Apple's Risky Balancing Act With the Next iPhone (macworld.com)
Long time columnist Jason Snell: As there always are at this time of year, there are lots of rumors out there about what the next iPhone will be. This year we're hearing that Apple is going to release a high-priced, next-generation phone in addition to the expected iPhone 7s and iPhone 7s Plus models. [...] By most accounts, Apple's next-generation iPhone will offer a similar design. But also, by many accounts, Apple is struggling to create that product -- and when it arrives, it may be expensive, late to ship, and supply constrained. This is one of those areas where Apple may be the victim of its own success. The iPhone is so popular a product that Apple can't include any technology or source any part if it can't be made more than 200 million times a year. If the supplier of a cutting-edge part Apple wants can only provide the company with 50 million per year, it simply can't be used in the iPhone. Apple sells too many, too fast. Contrast that to Apple's competition. On the smaller end, former Android chief Andy Rubin announced the Essential phone, but even Rubin admitted that he'd only be able to sell in thousands, not millions. Same for the RED Hydrogen One -- groundbreaking phone, hardly likely to sell in any volume. The Google Pixel looks like it's in the one million range. Apple's biggest competitor, Samsung, has to deal with a scale more similar to Apple's -- but it's still only expected to sell 50 or 60 million units of the flagship Galaxy S8.

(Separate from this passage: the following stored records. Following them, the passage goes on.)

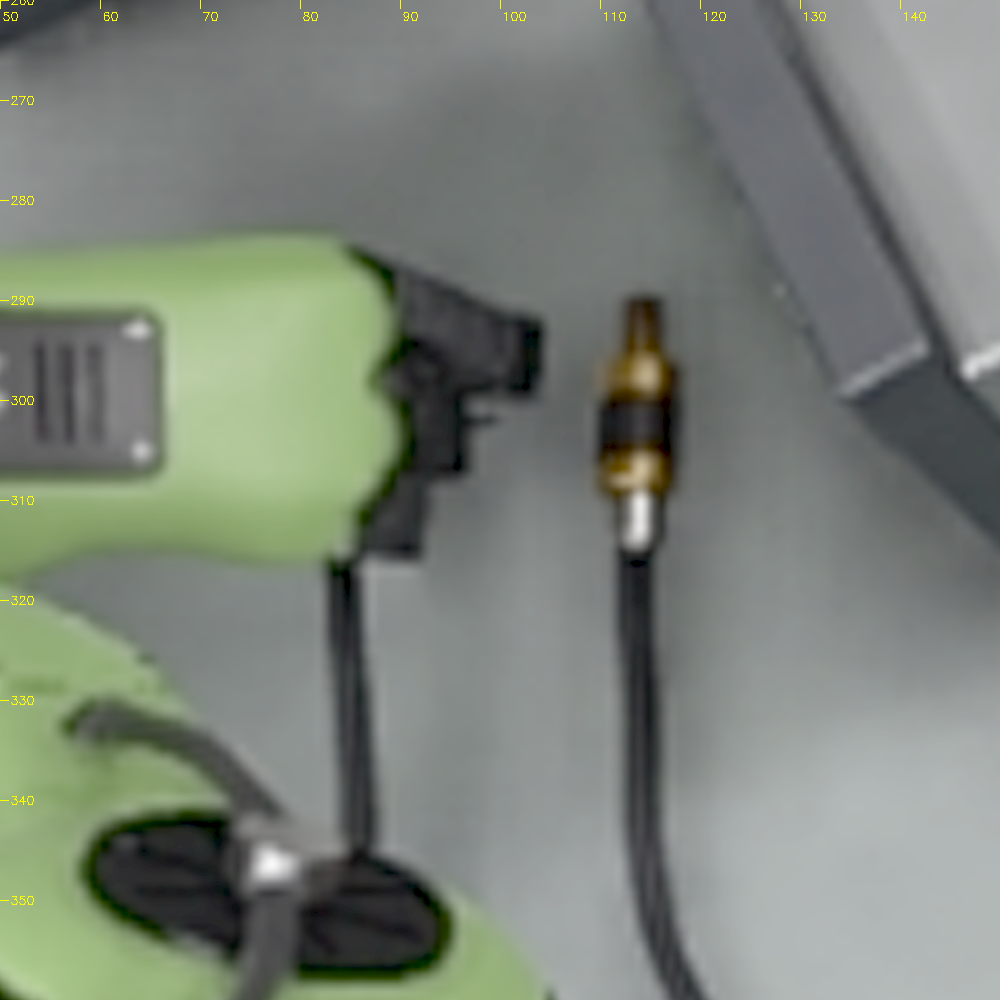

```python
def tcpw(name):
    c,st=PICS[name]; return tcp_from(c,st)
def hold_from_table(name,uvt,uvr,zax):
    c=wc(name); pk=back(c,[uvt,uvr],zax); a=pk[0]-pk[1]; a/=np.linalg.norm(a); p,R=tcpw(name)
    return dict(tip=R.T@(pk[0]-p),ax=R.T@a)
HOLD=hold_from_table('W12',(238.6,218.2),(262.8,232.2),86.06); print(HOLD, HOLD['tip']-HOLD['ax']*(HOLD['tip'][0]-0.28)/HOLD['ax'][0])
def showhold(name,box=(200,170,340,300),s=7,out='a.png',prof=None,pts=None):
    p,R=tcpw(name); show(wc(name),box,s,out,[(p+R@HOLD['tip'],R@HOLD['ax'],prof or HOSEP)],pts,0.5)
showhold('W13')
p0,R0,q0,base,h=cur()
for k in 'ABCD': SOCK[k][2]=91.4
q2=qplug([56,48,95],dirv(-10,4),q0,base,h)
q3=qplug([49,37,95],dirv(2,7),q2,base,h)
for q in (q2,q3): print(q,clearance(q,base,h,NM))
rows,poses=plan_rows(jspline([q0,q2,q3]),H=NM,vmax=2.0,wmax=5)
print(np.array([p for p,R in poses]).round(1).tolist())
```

If they want to make something exclusive, they have done it before and priced it accordingly. See the Apple Watches that had list prices of $10-17K. Who knows how well they actually sold, but Apple doesn't have a hard time putting a large price tag on something exclusive. I'm also intentionally omitting the diamond studded phone cases and so on sold by high end designers. Evidently there's a market for this stuff, and you have to imagine the margins on a 10K iPhone are going to be huge when it (likely) repurposes most of the guts the run of the mill models.
As is well known, Intel's toughest competition ain't AMD: it's Intel's own, previous CPUs, which w/ multiple cores, is still more than adequate for anything thrown at it. Very different from the 90s where every MHz bump resulted in a major performance improvement. Same for Microsoft: Windows 7 was good enough, and people have had to be dragged kicking & screaming to 8 & 10.
Previously, I had an iPhone 5s and an iPad mini, both w/ 16GB storage. I just upgraded both over the last few months to iPhone 7 and iPad mini 4, both w/ 128GB of storage primarily b'cos I had hit the limit on those. But I don't anticipate getting even close to 128GB on these 2 new toys. While iPhone 7 gave me Apple Pay, which 5s didn't have, there is nothing missing in the iPhone 7 that I'll want in iPhone 8. If anything, the loss of the home button will be a bummer: I like the fingerprint detection way of logging in, buying things and authentication. Essentially, what stops me from buying future Apple toys is that these new ones of mine are good enough for the foreseeable future. I do see myself buying a Macbook sometime just to avoid getting into an annual Windows subscription.
The fundamental problem Apple has is that Samsung has the key display technology that Apple needs to do much more innovation with its hardware. LCD panels are a dead end for mobile devices, if thinness and efficiency is the goal. Apple needs to get away from LCD, but to do so right now requires becoming dependent on Samsung again.
This is why we had the whole Tim Cook spin about OLED having terrible colors a few years back. Apple needed to down play the tech that it didn't have. In the end though, it looks like Apple is going to throw the kitchen sink at getting micro LED going, which looks like a technology that could easily surpass OLED in a lot of areas. If they can pull that off before their entire product line becomes dependent on Samsung AMOLED, then they'll be good to go for another 5 years.
In the end though we must keep in mind that all OLED or AMOLED is going to ultimately allow is thinner devices. You could imagine that the next big step will be semi-flexible displays so that we can avoid another bend-gate situations as devices get even thinner. It's cool to see how far the tech is going, but since almost everyone I see puts their thin new iPhone into a big bumper case, it does all feel pretty pointless.